Books for software engineers and managers

20 YC Lessons

20 YC Lessons

A Reference Guide (Vol.  1)

by Dave Goldblatt, CEO of Wavechat

Categories:
Product Manager,
Startup Founder

How strongly do I recommend 20 YC Lessons?
8 / 10

Review of 20 YC Lessons

20 YC Lessons takes 1-2 hours to read and is basically just presentation notes.

Even if you follow startup advice on blogs and Hacker News, you’ll probably find a few surprising tips inside.



Focus on revenue, not  engagement

99% of startups should use revenue as their top level metric, not engagement. Only the few startups that require massive network effects for success (like Facebook) should be looking toward engagement.

The first bit of rationale is that the ultimate test for your startup idea is whether people are willing to pay you for it.

Additionally, paying customers provide very different feedback that non-paying users. Expectations are clearer from paying customers and you’ll benefit more from their feedback.

Launches aren't special

Nobody remembers when Google, Facebook, Airbnb, or any other startup launched.

For me, this was a very healthy reminder that you don’t need to get things right the first time. You’ll have as many shots as you create through iteration.

Solve the hardest  problem

When identifying which customer problem to solve, you should ask them, “What is the hardest part about this problem?”

Don’t focus on the small problems in a workflow or problem space, focus on solving the big, gnarly problem.

Distinguish between paid and organic  growth

Your startup is growing and that’s great. But is the growth sustainable?

You need to distinguish between organic growth and paid growth. Counting paid growth is cheating because you’re applying a non-sustainable force to pump your numbers.

The Startup School notes primarily mention paid growth as ads, but I also wondered whether paid growth would include taking a loss on sales. For instance, if Uber taking a loss on each ride would equally count as paid growth.

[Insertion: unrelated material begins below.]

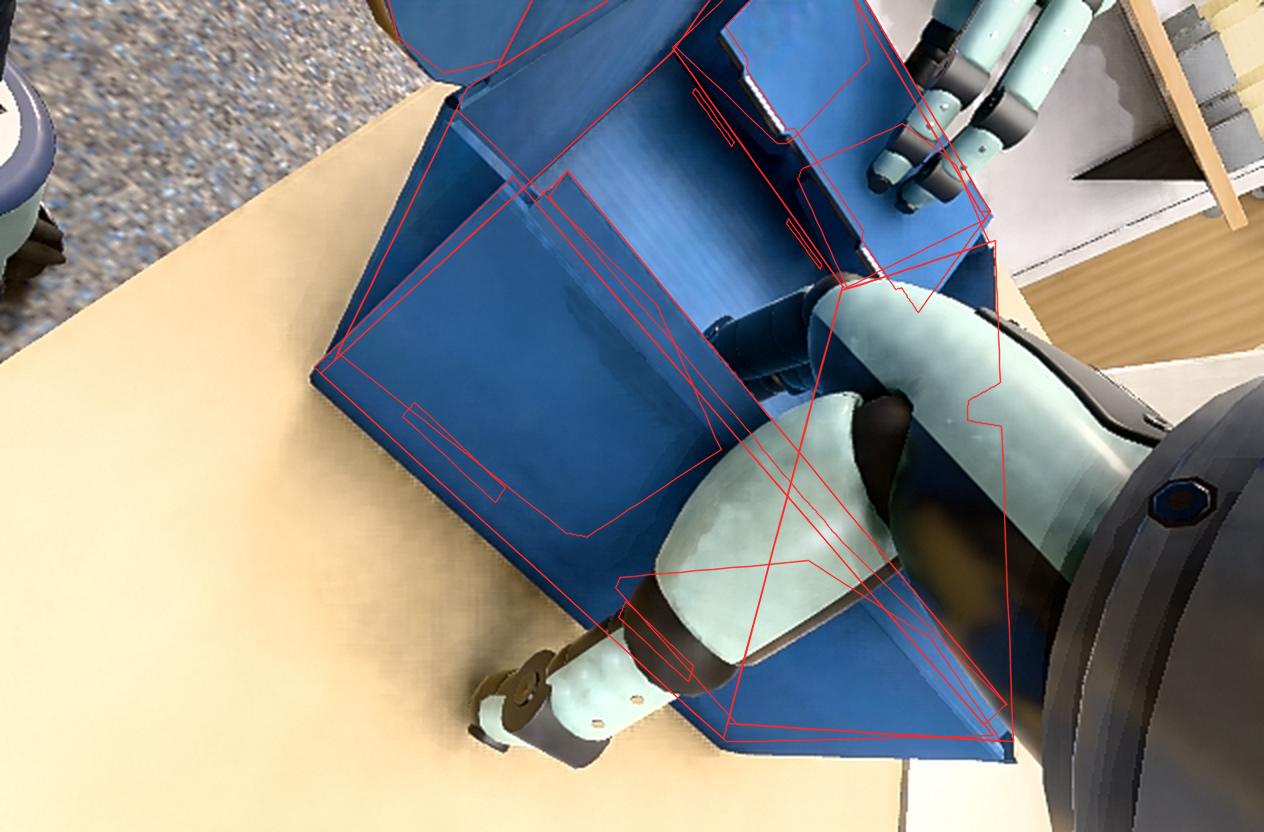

Retention is the best way to measure product market  fit

Bad retention looks like cohorts of users slowly leaving with each month they user your service. For instance, going from 50% down to 5% over the course of 16 weeks.

Good retention flattens out much earlier and at a higher rate.

Focusing on retention has similar benefits to tracking revenue – you’re really testing the quality of your product by whether people will pull out their wallet and pay you. Monetary measurements for retention provide you more direct information than other popular but indirect metrics like Net Promoter Score.

Pivoting vs. iterating

Pivoting means you switch the problem you’re working on. Iterating means you’re still working on the same problem.

This kind of simple definition can help you understand the process of finding product market fit and the methods prescribed in books like The Lean Startup.